2026-2027 COMPLETE EXAM QUESTIONS AND
CORRECT DETAILED ANSWERS WITH
RATIONALES (100% VERIFIED ANSWERS)
ALREADY GRADED A+ MOST RECENT!!!
Question 1
A nurse is caring for a client with chronic obstructive pulmonary disease
(COPD) who has a blood gas pH of 7.32, PaCO₂ of 58 mm Hg, and
HCO₃⁻ of 30 mEq/L. The nurse interprets these findings as:
A. Uncompensated respiratory acidosis
B. Compensated metabolic alkalosis
C. Partially compensated respiratory acidosis
D. Fully compensated metabolic acidosis
Rationale: The pH is low (acidosis) and PaCO₂ is elevated (respiratory
cause). HCO₃⁻ is elevated (compensatory metabolic alkalosis), but since
pH is still below normal, compensation is partial, not complete.
Question 2
A postoperative client reports sudden chest pain and dyspnea. Oxygen
saturation is 88%. The nurse’s priority action is to:
A. Administer PRN pain medication
B. Apply oxygen and notify the provider
,C. Encourage deep breathing and coughing
D. Ambulate the client to expand the lungs
Rationale: Sudden chest pain and desaturation post-op suggest
pulmonary embolism.

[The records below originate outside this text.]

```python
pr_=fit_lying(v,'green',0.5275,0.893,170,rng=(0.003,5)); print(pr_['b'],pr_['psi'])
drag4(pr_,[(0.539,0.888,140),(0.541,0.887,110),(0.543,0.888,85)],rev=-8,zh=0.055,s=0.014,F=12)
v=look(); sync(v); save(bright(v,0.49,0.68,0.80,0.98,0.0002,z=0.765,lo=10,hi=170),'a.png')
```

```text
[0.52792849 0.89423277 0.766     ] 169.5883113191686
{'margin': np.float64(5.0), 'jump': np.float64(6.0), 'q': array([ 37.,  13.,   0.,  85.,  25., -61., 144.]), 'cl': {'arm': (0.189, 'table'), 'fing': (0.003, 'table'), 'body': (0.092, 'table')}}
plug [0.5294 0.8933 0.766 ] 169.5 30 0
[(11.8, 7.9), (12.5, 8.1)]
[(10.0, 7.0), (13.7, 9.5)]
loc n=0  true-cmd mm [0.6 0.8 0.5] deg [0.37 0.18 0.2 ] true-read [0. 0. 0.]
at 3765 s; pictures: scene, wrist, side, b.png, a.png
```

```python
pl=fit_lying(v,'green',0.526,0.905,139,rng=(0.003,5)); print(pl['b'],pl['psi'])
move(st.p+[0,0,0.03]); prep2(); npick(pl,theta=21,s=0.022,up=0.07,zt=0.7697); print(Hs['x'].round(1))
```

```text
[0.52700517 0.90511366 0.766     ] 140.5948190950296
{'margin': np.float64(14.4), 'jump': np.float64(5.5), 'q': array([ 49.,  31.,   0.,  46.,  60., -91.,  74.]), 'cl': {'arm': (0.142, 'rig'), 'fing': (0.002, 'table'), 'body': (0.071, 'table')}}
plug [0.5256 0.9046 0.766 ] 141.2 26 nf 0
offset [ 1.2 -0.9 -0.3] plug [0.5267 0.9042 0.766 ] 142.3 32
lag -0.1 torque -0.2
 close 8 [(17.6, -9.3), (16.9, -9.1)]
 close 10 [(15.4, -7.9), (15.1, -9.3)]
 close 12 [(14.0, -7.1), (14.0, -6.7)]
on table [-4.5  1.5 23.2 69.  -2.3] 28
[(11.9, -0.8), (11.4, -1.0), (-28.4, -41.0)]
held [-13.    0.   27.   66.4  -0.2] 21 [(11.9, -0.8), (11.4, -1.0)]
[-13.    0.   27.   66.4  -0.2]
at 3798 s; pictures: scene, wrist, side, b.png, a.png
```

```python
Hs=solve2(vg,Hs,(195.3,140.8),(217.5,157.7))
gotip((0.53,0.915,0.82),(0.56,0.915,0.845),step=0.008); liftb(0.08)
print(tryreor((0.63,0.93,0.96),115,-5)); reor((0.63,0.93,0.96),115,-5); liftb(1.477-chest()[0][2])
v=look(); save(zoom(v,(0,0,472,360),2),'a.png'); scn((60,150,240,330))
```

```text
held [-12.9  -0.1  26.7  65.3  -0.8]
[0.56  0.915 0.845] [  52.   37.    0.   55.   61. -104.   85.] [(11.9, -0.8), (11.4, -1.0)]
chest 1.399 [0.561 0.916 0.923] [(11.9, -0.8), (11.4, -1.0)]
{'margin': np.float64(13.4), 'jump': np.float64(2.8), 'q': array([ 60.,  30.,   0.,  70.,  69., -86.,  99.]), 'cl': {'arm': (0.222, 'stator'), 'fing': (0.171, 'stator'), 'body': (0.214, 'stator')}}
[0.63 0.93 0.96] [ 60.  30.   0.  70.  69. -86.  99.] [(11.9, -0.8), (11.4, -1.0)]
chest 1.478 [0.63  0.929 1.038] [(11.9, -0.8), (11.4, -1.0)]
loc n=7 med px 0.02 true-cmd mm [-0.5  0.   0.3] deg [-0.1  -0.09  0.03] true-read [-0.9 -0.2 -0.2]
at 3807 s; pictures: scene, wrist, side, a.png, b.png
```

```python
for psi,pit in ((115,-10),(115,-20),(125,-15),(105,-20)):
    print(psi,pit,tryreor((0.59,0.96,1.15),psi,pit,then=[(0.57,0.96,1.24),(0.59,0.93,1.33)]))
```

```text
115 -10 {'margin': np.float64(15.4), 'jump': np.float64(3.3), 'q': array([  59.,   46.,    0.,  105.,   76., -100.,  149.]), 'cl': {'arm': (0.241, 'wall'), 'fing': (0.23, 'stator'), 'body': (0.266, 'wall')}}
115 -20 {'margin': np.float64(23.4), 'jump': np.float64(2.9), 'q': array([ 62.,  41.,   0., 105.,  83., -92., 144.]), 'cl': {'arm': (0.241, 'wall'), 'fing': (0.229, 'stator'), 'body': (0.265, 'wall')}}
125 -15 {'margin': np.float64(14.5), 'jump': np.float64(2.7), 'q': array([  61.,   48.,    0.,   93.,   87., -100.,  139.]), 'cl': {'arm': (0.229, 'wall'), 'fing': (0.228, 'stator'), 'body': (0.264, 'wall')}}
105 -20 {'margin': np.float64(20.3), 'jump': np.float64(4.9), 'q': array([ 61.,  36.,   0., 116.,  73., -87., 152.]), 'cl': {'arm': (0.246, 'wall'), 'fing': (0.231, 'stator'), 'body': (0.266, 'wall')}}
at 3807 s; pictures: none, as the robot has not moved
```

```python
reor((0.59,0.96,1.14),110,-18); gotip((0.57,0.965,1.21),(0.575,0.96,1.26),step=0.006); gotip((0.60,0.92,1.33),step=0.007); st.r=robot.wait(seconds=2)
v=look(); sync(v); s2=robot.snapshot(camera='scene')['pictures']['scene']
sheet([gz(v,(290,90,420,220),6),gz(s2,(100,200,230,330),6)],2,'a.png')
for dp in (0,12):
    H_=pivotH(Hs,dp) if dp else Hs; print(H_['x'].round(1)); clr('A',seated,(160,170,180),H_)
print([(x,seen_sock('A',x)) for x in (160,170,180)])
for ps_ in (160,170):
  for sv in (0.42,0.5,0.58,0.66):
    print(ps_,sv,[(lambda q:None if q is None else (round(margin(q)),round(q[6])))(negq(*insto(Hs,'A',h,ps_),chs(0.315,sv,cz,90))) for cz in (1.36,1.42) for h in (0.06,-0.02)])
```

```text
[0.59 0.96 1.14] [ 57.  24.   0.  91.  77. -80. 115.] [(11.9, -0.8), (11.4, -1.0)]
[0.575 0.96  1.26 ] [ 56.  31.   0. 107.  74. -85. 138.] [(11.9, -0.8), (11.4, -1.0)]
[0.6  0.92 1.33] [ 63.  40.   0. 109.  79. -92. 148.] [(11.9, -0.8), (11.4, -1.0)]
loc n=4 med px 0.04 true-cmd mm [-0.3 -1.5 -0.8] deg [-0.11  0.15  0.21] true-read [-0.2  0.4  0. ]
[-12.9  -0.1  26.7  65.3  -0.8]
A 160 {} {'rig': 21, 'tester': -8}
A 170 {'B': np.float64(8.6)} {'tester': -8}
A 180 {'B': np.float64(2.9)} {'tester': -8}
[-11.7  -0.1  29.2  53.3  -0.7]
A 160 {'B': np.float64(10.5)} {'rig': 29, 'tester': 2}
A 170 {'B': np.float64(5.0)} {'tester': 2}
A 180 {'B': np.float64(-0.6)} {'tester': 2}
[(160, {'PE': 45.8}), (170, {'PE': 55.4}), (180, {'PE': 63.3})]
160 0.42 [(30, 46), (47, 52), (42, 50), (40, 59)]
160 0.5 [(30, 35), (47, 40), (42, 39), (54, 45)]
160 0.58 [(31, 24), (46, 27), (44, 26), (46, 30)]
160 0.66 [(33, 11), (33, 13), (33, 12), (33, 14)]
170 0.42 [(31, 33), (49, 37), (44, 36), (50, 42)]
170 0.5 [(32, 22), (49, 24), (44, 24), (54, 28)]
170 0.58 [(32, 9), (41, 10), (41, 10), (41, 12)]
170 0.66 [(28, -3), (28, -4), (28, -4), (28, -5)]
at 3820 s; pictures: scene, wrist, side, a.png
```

Oxygen and provider notification are priority;
pain meds and ambulation could worsen the condition.
Question 3
A nurse assesses a client’s intravenous (IV) site and finds warmth,
erythema, and purulent drainage. The nurse should:
A. Continue the infusion and monitor hourly
B. Apply a warm compress
C. Discontinue the IV and culture the site
D. Increase the infusion rate to flush the line
Rationale: Signs indicate phlebitis or infection. The IV must be
discontinued, and the site cultured. Warm compresses may be used after
removal, but not as the primary action.
Question 4
A client with heart failure has crackles in the lung bases, jugular vein
distention, and peripheral edema. The priority nursing diagnosis is:
A. Risk for infection
B. Impaired gas exchange
C. Activity intolerance
D. Fluid volume excess
Rationale: Impaired gas exchange is the priority because crackles
indicate fluid in the alveoli, which threatens oxygenation. Fluid volume
excess is a related but less immediate diagnosis.
,Question 5
The nurse administers furosemide to a client with pulmonary edema.
Which assessment finding best indicates the medication is effective?
A. Blood pressure increases from 90/60 to 110/70
B. Crackles decrease to bases only
C. Urine output is 30 mL/hr
D. Heart rate decreases from 110 to 80 bpm
Rationale: Furosemide reduces preload, decreasing pulmonary
congestion. Reduction of crackles directly indicates improved gas
exchange in pulmonary edema.
Question 6
A client with diabetic ketoacidosis (DKA) has a serum potassium of 5.9
mEq/L. The nurse should first:
A. Administer insulin as ordered
B. Hold potassium supplements and check ECG
C. Give calcium gluconate IV push
D. Increase IV fluid rate
Rationale: Hyperkalemia in DKA can cause cardiac dysrhythmias.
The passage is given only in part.